In Bangkok, some argue, the industry ( sex ) at least earns millions, and sustains the construction of overpasses, super highways underpasses and electric train tracks. In Colombo the war industry merely enriches Non Governmental Organizations.

In Bangkok, also, death is courted by the reckless or the hopeless. Prophylactics are used sometimes; and those who don't use them know that having anything to do with the world's oldest profession can be lethal. In Colombo, death can short-circuit the most conscientious. ( not just those who don't use condoms, but nuns, perhaps — or plain Mr. Clerks whose idea of excitement is to go home and remove their tight pants.) Life is ephemeral, and in Colombo that's taken with a Buddhistic stoicism that would put Bangkok's " careless hopefulness '' to shame. But, stoicism wouldn't be the correct word. Instead of meditating on the vagaries of life, people just go for cabarets.

Pico Iyer would have said that that's Colombo's romance. He says of Bangkok that "it's not for the squeamish.'' Colombo then, is not for the faint-hearted. There is a constant adrenaline burst, and anyone does not have to carry a condom in his wallet, unlike in Bangkok, to get that dose of excitement. In Thailand, government has been quite self effacing about the problems associated with Bangkok's two million who practise the oldest profession. There is an acknowledgment, and a liberal Buddhist nod at the sex industry . Government accepts the industry as one of the country's necessary and useful pastimes , but the Buddhist ethos goes one better and ignores the whole business. That's because Thailand is Buddhistic to the core — and live and let live is practised, not preached.

In Colombo, there isn't this kind of liberalism associated with the state religion. Nobody speaks of Colombo's hopelessness in a self- effacing way — least of all the Buddhist monks. Everybody, generally has a solution to the problem and wants to solve it . This, in contrast to Bangkok, where the problem remains, like the unswatted moth on the wall.

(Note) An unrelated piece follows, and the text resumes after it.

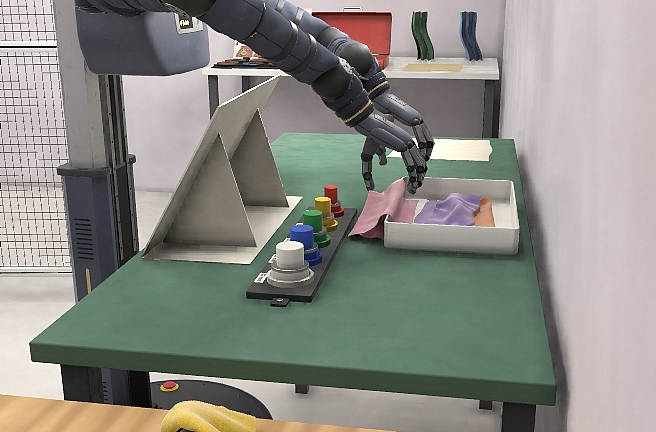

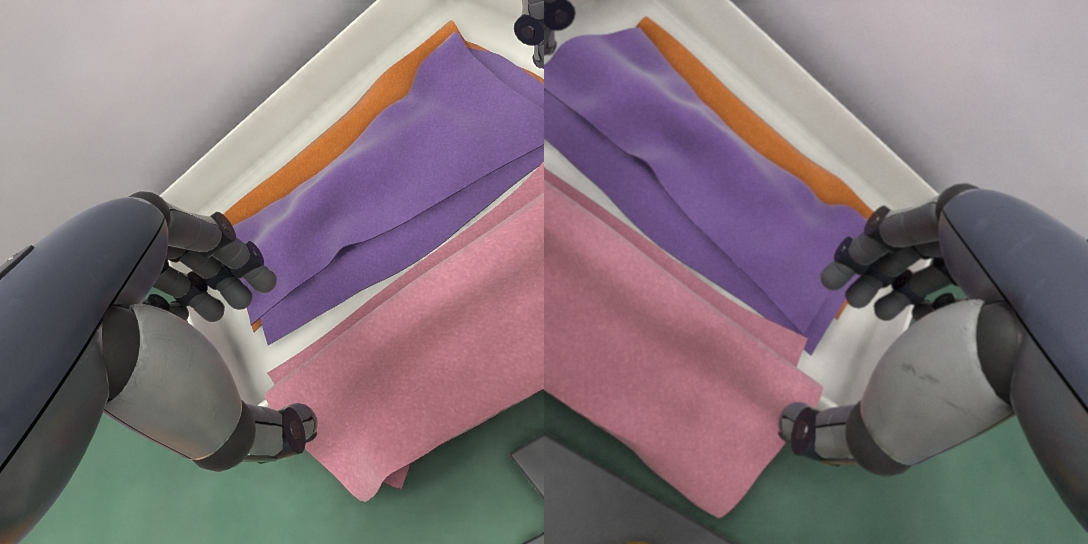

But, if Bangkok is careless about its problem, Colombo is careful to the extent that everybody is dead serious about solving it. Then they all go along and have a good drink. ( Ranil Wickremesinghe brought William Hague, an eager mediator of the Sri Lankan conflict to the Mustangs' tent at the Royal- Thomian match last week. Both had just knocked off a good bout of discussions.)

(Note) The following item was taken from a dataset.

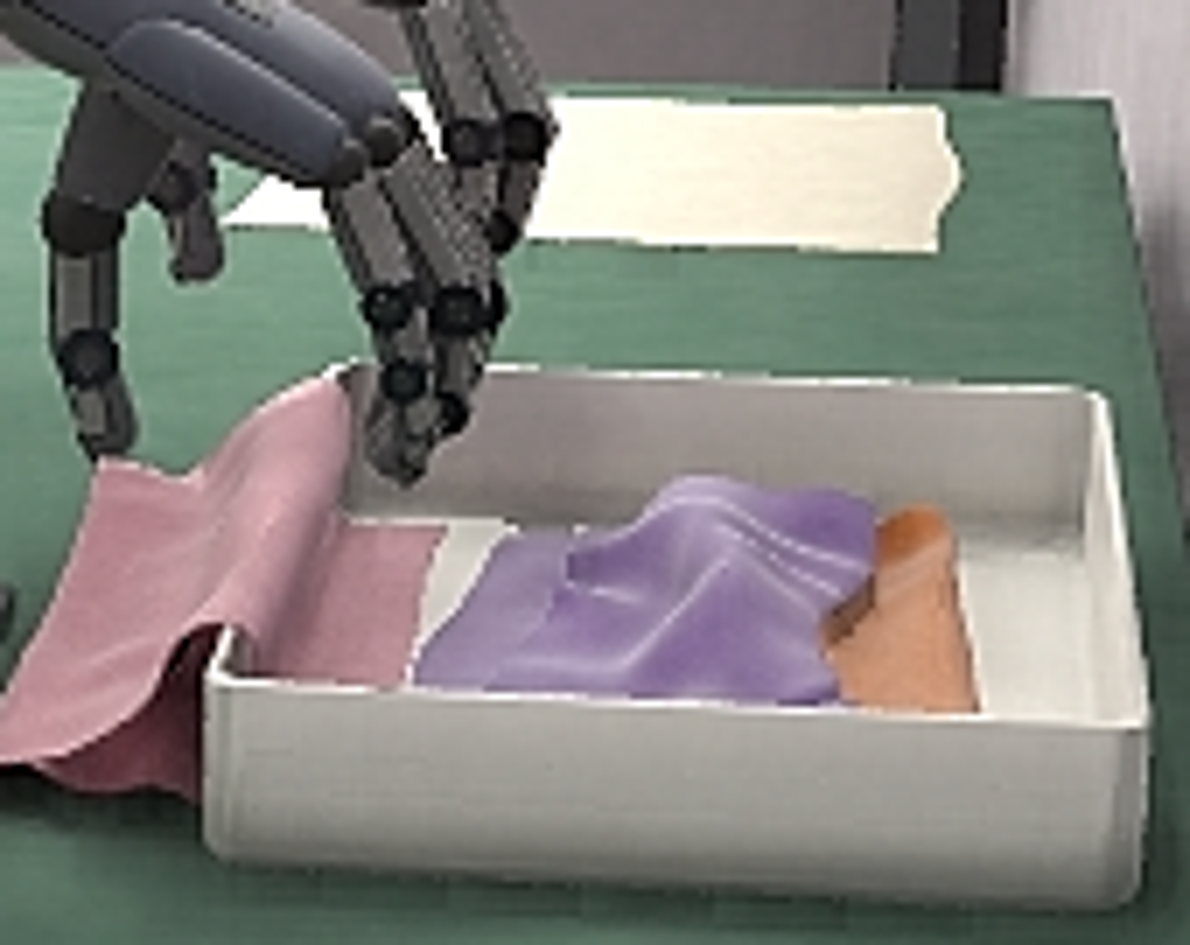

So if Bangkok is careless, Colombo is insouciant. For good or for ill, everybody takes a big thrill in recognizing that the problem is big — and then telling it to shove off. Nothing can tangle with real life, which is a matter of cabarets, parties, and such occasions, which when strung together make an average year in this city.

"One begins to wonder whether hope is not truest in the proximity of fear,'' states Pico Iyer, finally musing about Bangkok. About Colombo he would have probably said that life is at its fullest in the proximity of fear — and probably gone off thereafter with a local guide to see a school big match. In Bangkok, the proximity to danger can be minimized. In Colombo, it cannot. Unless every Chief Executive, government clerk or school teacher lock themselves up in their toilets, danger lurks around every corner these days in Colombo's sweltering March heat. But, in Thailand in the final analysis, the response to death is disorganized.

In Colombo, the response is organized. There is a seminar about stopping the war in every corner. Pundits lurk in every high-street , YMBA and assembly hall. They all have solutions, like a thousand prophylactics. In Bangkok, there is a use for prophylactics. In Colombo, there is no use for solutions. They pile up, like a thousand unused rubbers. But wait a minute. I have written 899 words already; quite enough. And its getting late for the stag night.